The Advisors' Blog

This blog features wisdom from respected compensation consultants and lawyers

March 25, 2009

Survey: Companies Making Extensive Change to Executive Pay

Ira Kay and Terri Shuman, Watson Wyatt Worldwide

Last week, we published a survey entitled “Effect of the Economy on Executive Compensation Programs,” which shows companies are making more dramatic changes to their executive pay programs in recognition of the recession and financial markets’ decline. The results reflect that companies continue to re-evaluate the long-term implications of their executive pay policies, but it is still not clear that the changes boards have made are aggressive enough to placate shareholders.

This update to our December, 2008 survey found:

– Fifty-five percent of respondents have frozen salaries – 34 percentage points higher than reported in the December 2008 survey.
– Twenty percent of respondents have reduced or are considering reducing salaries versus only 8 percent in the December 2008 survey.
– Approximately half (48 percent) of respondents plan to decrease this year’s bonus pool, with the decrease to average about 40 percent.
– Thirty-eight percent are making changes to their annual incentive plan performance measures and 30 percent are making changes to their long-term incentive plan measures.
– Twenty-three percent of respondents have added a clawback policy.
– About one-third of respondents are shifting toward time-based restricted stock and performance-based shares.
– One-third of respondents are reducing their long-term incentive grant values, with the average reduction to average at thirty-five percent.
– Only 1 percent of respondents have taken action on underwater stock options, although 17 percent are considering doing so.

We also surveyed company views on the current regulatory landscape.
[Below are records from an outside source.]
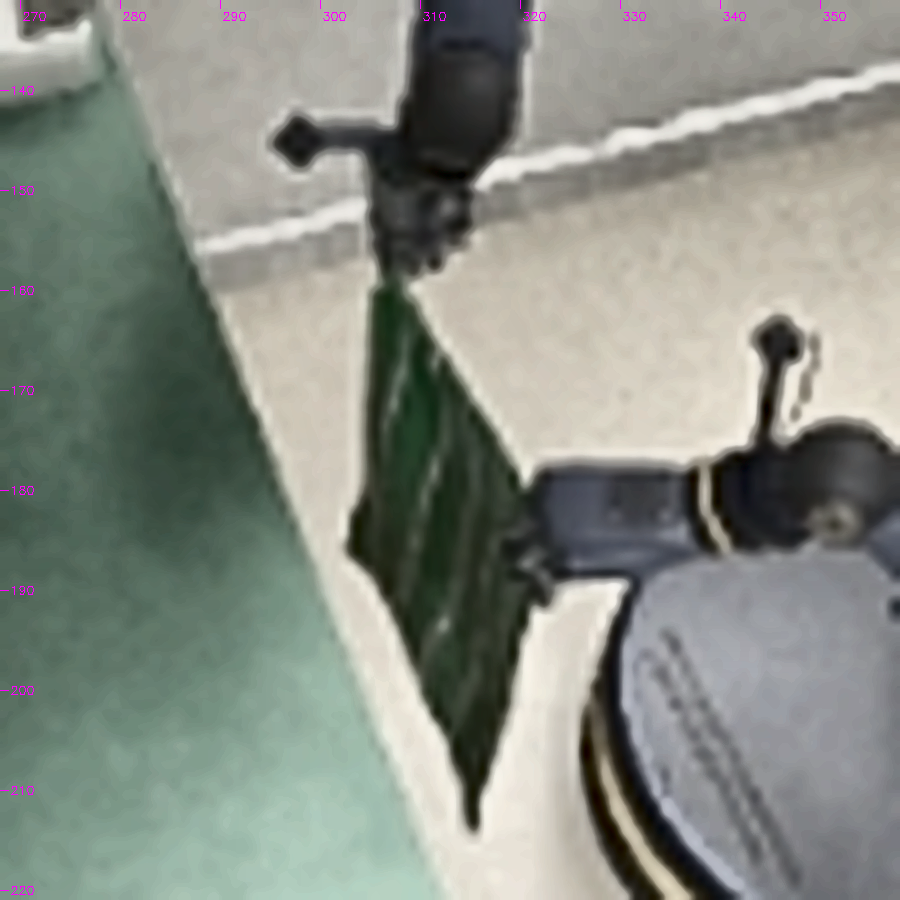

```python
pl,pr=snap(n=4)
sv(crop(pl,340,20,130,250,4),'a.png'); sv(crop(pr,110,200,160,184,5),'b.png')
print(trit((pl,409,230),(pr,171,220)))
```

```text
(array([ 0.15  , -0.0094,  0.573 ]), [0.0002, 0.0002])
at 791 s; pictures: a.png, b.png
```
Approximately half of companies surveyed said that they were moderately to significantly concerned about “say on pay” measures (56 percent), expanded Compensation Discussion and Analysis (CD&A) disclosures (50 percent), deferred compensation limits (46 percent) and excluding “excessive risk” from compensation programs (43 percent). Despite the latter concern, more than seventy 70 percent of companies surveyed have not added a formal risk assessment process, and sixty-nine percent have not certified in their proxy that a risk assessment has been performed.

We see these TARP sections relating to excessive risk potentially being expanded (either by regulation or as a good governance practice) to companies outside the financial industry as the notion of actions compensation committees must take to fulfill their fiduciary obligations continues to evolve.
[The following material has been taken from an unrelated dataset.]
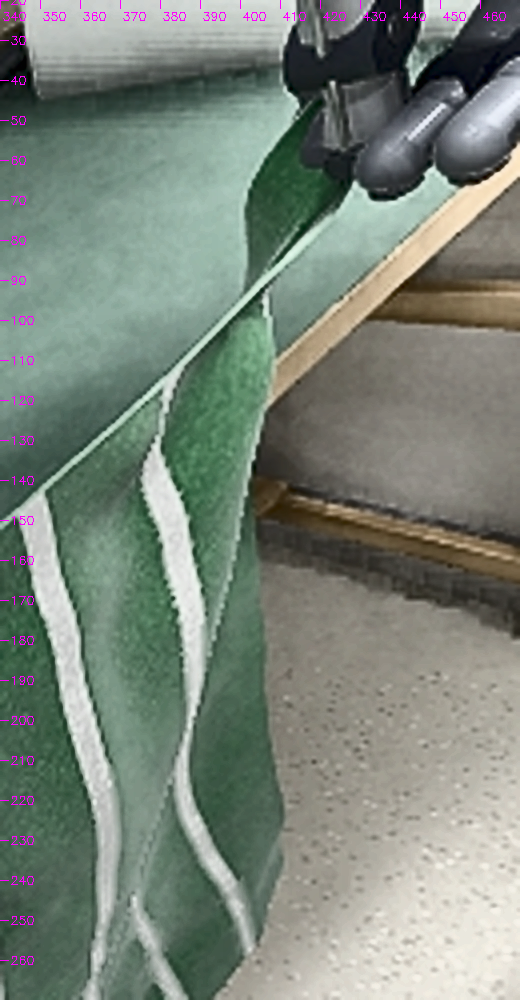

However, we would caution against adopting “conventional wisdom” in changing executive pay architecture, as companies need to find a balance between programs that create adequate incentives for executives to perform versus those that do not encourage excessive risk taking. Watson Wyatt will soon be publishing the results of some very important research on this issue that helps to empirically illustrate those pay elements that are risk “mitigators” versus those that are risk “aggravators.” We think this will be a “must-read” for compensation committees trying to balance these concerns.